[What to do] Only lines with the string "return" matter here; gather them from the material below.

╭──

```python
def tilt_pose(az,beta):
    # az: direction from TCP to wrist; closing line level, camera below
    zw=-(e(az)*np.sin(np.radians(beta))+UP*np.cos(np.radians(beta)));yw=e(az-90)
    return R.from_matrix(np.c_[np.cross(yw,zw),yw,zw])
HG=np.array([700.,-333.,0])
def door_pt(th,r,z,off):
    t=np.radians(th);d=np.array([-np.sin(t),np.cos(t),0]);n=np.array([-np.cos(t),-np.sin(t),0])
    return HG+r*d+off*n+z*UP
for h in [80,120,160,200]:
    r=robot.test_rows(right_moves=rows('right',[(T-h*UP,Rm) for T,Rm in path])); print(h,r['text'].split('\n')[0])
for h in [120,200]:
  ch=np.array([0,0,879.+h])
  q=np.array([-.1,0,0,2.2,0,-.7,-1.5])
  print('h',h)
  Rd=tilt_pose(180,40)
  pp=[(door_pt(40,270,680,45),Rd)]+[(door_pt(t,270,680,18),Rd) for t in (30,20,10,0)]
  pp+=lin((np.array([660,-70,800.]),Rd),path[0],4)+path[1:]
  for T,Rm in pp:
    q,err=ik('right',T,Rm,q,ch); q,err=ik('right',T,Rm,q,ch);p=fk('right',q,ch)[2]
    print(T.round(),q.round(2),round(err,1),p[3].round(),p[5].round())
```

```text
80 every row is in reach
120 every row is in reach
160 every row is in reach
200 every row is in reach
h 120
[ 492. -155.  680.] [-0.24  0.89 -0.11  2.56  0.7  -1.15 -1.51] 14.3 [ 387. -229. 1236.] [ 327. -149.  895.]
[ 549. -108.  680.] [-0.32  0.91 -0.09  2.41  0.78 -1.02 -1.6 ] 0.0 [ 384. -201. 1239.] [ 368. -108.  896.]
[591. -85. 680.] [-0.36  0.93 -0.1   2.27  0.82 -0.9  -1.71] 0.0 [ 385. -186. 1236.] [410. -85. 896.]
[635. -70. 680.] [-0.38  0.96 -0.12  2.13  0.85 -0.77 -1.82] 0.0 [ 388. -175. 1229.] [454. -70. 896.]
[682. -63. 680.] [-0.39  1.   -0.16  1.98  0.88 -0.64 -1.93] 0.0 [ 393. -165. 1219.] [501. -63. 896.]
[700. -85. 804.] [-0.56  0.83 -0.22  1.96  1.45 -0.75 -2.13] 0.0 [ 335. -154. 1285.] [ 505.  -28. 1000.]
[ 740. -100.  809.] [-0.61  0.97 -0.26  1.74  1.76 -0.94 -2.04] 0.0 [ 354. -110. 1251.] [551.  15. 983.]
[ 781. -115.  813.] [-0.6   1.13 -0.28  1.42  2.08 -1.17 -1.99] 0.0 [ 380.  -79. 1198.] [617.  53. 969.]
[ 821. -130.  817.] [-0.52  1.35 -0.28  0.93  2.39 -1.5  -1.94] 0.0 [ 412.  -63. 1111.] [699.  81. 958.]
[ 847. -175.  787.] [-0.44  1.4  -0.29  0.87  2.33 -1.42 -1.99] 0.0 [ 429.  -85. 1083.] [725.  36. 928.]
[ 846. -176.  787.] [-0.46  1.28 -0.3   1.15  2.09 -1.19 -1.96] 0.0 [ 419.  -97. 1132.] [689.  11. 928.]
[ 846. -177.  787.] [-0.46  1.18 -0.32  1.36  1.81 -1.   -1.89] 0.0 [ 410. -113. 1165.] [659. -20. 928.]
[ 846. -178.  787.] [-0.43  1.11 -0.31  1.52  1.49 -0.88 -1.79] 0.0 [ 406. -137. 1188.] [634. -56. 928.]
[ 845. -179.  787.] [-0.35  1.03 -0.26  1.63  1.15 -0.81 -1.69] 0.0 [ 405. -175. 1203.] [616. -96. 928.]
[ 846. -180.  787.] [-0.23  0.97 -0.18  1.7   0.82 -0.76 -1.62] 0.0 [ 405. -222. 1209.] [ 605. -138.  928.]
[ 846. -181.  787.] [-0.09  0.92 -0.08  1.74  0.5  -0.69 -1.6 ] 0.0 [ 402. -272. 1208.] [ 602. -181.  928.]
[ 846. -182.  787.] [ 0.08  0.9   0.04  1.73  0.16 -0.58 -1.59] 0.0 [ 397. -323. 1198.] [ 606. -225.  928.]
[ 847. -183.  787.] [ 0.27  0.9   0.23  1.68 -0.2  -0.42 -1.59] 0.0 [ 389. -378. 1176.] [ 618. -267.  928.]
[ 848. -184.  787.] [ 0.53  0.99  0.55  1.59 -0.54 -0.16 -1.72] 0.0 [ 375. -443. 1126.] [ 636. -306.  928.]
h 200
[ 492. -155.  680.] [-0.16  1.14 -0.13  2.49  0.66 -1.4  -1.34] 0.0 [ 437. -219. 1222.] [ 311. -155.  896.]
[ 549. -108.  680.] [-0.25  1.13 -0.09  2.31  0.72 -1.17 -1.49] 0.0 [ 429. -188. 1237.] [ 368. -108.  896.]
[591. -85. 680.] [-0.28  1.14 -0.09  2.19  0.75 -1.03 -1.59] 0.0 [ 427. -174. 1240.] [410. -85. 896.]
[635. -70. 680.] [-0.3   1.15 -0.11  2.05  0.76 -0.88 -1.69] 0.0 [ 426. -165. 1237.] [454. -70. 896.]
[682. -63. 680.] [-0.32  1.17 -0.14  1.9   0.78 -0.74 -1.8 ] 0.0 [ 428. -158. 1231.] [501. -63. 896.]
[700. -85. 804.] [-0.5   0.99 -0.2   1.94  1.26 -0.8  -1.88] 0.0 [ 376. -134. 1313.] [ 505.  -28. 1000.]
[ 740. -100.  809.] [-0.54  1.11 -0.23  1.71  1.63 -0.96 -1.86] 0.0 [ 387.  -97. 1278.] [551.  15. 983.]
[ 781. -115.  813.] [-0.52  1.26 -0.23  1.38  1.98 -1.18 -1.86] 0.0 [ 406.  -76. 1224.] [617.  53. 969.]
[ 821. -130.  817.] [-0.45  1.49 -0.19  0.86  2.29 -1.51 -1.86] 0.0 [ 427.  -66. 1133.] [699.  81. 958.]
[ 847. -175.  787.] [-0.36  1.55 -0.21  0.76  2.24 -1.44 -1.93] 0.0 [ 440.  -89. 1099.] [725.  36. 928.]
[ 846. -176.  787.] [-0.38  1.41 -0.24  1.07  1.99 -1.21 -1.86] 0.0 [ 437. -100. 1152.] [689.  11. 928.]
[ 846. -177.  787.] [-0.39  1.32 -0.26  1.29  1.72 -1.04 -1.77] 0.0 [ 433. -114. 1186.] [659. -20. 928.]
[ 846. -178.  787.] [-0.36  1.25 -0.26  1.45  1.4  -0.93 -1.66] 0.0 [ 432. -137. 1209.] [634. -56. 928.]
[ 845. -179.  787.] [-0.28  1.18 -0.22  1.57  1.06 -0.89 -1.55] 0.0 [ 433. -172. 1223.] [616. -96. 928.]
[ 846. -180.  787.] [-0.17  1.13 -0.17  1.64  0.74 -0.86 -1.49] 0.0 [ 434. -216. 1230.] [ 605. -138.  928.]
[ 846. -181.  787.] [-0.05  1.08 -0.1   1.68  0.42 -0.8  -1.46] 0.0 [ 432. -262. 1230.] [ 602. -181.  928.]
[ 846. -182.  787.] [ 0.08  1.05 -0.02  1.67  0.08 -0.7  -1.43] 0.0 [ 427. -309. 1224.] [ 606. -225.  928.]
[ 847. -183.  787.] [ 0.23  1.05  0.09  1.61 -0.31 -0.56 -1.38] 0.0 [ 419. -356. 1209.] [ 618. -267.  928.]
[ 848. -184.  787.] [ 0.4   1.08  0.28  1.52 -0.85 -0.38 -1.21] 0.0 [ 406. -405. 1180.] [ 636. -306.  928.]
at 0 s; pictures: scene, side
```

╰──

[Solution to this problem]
    return R.from_matrix(np.c_[np.cross(yw,zw),yw,zw])
    return HG+r*d+off*n+z*UP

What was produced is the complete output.